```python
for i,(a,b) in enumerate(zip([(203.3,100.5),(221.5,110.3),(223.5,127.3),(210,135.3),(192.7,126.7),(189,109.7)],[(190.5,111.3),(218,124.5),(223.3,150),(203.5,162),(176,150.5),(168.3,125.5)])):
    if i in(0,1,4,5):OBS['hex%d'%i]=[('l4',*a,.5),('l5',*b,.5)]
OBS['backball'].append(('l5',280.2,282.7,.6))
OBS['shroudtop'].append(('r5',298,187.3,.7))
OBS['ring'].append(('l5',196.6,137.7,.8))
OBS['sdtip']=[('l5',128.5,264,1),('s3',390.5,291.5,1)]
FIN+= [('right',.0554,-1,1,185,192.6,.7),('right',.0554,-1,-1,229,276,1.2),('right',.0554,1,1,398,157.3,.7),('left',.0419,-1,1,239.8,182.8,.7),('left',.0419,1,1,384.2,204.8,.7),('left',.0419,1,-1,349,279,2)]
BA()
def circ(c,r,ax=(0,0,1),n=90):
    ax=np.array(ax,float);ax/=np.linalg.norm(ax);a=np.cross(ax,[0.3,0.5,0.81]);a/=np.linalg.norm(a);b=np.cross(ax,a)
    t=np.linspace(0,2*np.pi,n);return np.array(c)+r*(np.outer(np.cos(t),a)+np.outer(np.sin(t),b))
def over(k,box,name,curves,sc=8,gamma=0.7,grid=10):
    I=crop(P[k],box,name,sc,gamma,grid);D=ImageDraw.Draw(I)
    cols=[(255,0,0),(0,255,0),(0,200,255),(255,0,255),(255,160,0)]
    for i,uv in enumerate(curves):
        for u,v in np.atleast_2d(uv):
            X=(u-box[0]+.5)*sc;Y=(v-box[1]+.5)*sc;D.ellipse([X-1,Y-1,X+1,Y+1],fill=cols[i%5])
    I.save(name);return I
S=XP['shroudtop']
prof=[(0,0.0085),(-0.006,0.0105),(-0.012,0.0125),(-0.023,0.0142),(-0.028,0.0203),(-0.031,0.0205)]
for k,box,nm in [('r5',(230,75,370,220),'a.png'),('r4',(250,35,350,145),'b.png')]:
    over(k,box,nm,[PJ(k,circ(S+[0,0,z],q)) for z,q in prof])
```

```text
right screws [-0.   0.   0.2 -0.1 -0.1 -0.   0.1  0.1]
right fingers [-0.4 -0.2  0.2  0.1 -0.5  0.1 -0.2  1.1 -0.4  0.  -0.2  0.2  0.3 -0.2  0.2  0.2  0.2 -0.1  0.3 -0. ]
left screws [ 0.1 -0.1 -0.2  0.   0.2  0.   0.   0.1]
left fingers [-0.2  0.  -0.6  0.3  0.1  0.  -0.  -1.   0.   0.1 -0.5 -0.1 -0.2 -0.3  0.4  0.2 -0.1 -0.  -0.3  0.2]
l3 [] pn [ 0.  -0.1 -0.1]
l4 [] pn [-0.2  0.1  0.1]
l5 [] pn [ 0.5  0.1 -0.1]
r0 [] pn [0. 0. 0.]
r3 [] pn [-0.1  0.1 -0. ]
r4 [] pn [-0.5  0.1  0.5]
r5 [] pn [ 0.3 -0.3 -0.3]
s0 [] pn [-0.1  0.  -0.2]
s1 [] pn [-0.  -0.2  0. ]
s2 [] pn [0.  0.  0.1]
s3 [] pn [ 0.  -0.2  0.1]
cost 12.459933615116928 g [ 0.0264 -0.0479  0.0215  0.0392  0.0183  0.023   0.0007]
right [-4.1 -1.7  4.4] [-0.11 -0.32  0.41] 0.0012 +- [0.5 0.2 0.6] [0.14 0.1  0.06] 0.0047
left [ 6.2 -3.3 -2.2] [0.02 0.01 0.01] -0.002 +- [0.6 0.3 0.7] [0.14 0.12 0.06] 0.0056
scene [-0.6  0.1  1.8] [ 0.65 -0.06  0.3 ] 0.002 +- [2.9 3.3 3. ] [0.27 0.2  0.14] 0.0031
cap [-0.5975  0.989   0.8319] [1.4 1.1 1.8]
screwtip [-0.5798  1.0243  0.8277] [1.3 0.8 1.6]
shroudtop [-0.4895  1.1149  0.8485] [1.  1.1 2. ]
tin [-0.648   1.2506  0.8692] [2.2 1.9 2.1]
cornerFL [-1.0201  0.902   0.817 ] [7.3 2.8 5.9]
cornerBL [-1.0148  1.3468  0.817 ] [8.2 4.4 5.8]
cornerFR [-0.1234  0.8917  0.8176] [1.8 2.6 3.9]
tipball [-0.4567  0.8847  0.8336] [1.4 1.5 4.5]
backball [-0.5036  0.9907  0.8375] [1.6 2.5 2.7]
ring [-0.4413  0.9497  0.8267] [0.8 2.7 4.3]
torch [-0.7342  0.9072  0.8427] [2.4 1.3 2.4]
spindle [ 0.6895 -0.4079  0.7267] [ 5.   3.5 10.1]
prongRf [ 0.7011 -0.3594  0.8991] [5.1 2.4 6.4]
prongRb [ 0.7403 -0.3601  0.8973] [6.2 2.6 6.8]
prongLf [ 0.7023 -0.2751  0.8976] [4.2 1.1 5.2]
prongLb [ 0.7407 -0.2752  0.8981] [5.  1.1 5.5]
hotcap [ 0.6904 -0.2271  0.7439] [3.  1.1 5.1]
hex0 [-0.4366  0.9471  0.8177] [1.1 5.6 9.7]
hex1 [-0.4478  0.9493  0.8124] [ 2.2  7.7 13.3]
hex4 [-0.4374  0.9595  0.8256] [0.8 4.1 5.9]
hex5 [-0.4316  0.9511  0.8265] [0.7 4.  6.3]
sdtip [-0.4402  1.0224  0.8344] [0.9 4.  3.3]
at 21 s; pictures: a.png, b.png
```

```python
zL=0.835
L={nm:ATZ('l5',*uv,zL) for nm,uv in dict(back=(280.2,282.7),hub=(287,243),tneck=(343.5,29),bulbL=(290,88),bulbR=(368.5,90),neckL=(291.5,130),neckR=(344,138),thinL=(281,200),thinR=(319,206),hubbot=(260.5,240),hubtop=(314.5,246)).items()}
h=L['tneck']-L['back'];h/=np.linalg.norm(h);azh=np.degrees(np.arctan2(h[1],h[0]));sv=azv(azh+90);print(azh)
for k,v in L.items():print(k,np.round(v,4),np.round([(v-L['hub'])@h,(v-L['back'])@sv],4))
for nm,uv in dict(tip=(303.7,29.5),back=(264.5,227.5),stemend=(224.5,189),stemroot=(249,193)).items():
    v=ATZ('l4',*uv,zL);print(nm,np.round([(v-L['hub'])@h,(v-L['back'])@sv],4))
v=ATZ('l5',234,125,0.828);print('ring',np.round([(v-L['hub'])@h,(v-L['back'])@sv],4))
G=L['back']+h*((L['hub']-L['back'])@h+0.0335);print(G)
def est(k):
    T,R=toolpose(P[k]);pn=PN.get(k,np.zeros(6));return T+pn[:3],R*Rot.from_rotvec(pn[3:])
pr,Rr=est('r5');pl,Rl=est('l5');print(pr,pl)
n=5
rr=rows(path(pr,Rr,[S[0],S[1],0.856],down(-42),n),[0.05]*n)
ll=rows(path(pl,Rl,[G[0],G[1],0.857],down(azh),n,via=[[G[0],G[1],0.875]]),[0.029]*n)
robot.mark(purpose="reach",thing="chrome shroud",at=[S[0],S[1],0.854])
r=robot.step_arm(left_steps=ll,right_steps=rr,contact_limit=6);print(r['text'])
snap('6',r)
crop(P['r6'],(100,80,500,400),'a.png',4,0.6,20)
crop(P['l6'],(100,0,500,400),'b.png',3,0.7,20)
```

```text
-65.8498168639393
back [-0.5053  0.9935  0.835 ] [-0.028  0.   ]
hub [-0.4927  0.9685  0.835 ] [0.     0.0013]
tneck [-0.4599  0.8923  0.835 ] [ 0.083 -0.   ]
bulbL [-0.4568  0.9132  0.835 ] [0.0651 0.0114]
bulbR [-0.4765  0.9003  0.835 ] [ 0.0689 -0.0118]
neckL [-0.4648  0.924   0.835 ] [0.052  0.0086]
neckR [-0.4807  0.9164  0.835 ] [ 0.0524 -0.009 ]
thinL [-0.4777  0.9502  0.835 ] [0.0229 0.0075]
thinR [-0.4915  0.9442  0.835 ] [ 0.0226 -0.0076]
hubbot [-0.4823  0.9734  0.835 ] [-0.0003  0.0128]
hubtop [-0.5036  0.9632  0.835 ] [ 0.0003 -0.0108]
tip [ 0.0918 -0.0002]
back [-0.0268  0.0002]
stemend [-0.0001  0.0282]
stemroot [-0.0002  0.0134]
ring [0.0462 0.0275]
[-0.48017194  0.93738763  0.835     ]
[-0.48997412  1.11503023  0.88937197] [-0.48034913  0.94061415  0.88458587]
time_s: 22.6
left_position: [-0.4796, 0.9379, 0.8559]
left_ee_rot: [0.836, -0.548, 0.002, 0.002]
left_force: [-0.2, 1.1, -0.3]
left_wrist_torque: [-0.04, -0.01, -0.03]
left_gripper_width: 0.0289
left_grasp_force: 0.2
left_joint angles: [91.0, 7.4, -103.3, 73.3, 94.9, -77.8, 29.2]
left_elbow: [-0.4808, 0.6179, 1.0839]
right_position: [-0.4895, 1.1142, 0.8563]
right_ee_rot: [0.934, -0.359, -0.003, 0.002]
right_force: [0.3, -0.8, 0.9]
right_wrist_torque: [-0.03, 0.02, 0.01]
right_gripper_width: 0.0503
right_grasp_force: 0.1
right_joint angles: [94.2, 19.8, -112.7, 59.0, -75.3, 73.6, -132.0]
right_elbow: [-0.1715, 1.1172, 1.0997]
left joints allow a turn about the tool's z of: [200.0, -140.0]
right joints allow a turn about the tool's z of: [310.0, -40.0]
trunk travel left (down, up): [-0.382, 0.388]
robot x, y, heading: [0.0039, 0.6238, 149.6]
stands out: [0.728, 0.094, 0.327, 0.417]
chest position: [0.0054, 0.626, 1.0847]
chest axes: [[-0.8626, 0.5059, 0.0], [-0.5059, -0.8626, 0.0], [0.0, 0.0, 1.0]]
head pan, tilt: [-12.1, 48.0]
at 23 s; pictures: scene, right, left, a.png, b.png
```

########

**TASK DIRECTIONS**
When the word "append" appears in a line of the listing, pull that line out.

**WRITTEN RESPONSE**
OBS['backball'].append(('l5',280.2,282.7,.6))
OBS['shroudtop'].append(('r5',298,187.3,.7))
OBS['ring'].append(('l5',196.6,137.7,.8))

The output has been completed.